Agenturen oder Freelancer, die mit personenbezogenen Daten und Online-Kollaborationstools arbeiten, sollten einige Sicherheitsvorkehrungen treffen

  • Führen Sie ein Datenschutz-Audit durch, um zu identifizieren, ob und wie Sie personenbezogene Daten in der Agentur verarbeiten. Externe Datenschutzbeauftragte finden Sie etwa über den Gesamtverband Kommunikationsagenturen GWA oder den Berufsverband der deutschen Kommunikationsdesigner e. V. (BDG). Wer keine personenbezogenen Daten verarbeiten, kann sich entspannen.

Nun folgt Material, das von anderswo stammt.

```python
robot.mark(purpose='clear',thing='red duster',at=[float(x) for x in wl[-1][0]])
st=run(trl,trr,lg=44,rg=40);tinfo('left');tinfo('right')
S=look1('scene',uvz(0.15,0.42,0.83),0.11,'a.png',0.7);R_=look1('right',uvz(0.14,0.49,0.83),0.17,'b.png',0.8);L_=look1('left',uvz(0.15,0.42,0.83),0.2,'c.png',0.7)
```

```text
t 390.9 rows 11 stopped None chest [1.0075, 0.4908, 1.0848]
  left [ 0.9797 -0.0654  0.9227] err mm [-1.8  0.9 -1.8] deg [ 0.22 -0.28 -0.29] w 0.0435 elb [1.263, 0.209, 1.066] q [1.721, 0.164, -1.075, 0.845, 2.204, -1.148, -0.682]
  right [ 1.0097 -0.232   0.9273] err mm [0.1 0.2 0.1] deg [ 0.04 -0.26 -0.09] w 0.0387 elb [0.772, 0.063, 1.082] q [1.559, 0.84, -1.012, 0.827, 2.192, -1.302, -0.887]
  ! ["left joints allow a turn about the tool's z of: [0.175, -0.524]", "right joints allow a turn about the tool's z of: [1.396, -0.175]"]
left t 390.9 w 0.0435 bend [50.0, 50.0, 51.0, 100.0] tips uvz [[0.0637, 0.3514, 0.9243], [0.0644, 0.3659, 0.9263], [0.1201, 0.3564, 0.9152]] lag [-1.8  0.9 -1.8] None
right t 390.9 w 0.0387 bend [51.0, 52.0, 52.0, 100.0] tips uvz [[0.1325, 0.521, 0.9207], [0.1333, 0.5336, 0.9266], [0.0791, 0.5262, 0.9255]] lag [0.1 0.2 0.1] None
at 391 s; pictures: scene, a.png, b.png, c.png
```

  • Hosten Sie die Kollaborationstools auf dem eigenen Server und ermöglichen Sie den Zugang für externe Mitarbeiter und Kunden nur über ID und Passwort.
  • Ist das Hosten auf dem eigenen Server nicht möglich, setzen Sie Online-Kollaborationstools ein, die den europäischen Datenverkehr über Server auf deutschem oder europäischem Boden leiten.
  • Schließen Sie mit Softwareanbietern und Dienstleistern Auftragsdatenverarbeitungsverträge. Musterverträge gibt es für unterschiedliche Branchen.
  • Schicken Sie personenbezogene Daten nie unverschlüsselt durchs Web, sondern chiffrieren Sie die Mails etwa mittels Pretty Good Privacy (PGP) oder OpenPGP.